Mike Rowe’s Dirty Job

Discovery Channel star shares dirty secrets of show

Mike Rowe, host of the Discovery Channel TV series Dirty Jobs, explores the kinds of work that's guaranteed to make you dirty.
- Courtesy of Discovery Channel

On every episode of the Discovery Channel TV series Dirty Jobs, host Mike Rowe digs in and gets to work at various messy, difficult, strange and sometimes disgusting tasks.

Viewers sometimes wince as he crushes up old toilets or gets up close and personal with dung beetles. He wields plungers, hammers, blowtorches and fishermens gaffs, and even operates the occasional forklift. He seems like the kind of guy youd call to fix a leaky roof or a burst water pipe.

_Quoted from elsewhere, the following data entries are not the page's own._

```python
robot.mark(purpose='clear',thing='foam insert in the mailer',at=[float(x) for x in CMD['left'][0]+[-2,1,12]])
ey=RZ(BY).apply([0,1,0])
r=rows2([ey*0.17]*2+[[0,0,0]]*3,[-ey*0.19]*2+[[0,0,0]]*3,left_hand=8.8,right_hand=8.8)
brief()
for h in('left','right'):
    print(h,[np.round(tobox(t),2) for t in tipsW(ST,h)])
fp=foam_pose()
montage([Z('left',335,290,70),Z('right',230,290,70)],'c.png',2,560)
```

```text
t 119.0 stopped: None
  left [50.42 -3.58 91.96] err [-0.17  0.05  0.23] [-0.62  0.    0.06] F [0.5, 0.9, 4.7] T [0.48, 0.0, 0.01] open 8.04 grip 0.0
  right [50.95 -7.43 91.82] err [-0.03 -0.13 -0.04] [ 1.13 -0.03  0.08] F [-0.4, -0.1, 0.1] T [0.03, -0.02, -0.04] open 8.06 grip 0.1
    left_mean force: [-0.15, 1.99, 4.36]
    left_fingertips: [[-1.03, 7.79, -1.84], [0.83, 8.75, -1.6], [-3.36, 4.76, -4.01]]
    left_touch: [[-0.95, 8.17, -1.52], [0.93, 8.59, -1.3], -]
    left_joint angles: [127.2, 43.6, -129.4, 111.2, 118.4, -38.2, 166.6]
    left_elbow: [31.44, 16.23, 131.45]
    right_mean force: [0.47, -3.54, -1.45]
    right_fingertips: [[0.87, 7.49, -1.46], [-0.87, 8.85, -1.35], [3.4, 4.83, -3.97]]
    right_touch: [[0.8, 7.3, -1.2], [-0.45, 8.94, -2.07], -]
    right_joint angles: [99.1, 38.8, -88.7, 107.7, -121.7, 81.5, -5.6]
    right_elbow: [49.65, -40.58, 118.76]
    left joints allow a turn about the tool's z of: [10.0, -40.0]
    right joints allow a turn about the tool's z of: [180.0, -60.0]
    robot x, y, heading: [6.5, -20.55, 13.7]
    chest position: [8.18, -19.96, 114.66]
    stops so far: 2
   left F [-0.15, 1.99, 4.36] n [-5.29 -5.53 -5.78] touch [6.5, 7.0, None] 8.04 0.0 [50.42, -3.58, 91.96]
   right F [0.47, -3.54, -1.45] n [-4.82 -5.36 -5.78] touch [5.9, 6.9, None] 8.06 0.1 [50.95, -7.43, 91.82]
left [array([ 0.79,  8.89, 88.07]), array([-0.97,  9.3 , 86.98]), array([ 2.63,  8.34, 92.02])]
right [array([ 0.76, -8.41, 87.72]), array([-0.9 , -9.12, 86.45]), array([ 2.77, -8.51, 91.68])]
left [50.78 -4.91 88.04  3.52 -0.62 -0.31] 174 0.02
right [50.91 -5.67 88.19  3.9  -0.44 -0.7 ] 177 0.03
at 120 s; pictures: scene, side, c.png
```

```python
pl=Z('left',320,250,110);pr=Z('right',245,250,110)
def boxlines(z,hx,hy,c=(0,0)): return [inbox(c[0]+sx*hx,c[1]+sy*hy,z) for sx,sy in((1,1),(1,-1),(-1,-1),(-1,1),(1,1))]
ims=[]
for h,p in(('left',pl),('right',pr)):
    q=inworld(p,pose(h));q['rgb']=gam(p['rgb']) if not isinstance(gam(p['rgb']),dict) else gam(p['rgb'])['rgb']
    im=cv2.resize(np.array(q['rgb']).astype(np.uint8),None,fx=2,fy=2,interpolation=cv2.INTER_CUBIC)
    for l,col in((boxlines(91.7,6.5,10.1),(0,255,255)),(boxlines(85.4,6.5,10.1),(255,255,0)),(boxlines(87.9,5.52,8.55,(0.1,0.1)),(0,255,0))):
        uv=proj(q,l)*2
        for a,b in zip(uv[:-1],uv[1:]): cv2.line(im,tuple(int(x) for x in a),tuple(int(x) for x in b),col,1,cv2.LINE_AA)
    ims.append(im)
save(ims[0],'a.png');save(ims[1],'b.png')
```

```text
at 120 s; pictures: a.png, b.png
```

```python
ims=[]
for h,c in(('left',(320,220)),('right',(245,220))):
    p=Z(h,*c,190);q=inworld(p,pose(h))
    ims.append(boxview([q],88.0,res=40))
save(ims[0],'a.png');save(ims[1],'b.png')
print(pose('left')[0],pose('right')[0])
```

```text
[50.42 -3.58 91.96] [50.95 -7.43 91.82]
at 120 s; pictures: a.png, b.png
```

But Rowe, 48, says he isn't—and never has been—very handy.

"Fixing things never came easily to me," he says. "I didn't get the gene."

Rowe's mother, Peggy, agrees that her oldest son wasn't hard-wired for hands-on repair work.

"That might be an understatement," she says with a laugh. "There are a lot of things Mike does well, but he's not very handy around the house. He could change a light bulb and probably change a fuse, but he was never all that interested in doing those things."

Mom and son agree: Mike's grandfather and father were the handy ones.

"My grandfather was a plumber, an electrician, a carpenter, a steamfitter, pipe fitter and a stonemason," Rowe says. "He was the kind of guy who never read the instructions. He was the king of the neighborhood, the guy everybody came to if they had a problem or needed something fixed."

Rowe, who lives in San Francisco when he isn't on the road for Dirty Jobs, is single, but says, "I've been with the same, very understanding woman for 13 years." He and his two younger brothers grew up on a farm in Baltimore County, Md., where the family had a modest parcel abutting several hundred acres of state-owned land. His parents were educators (Peggy taught English and special education; John taught eighth-  and ninth-grade history), but they also raised chickens, pigs and horses, and grew corn and tomatoes.

"I thought I was Huck Finn," Rowe says.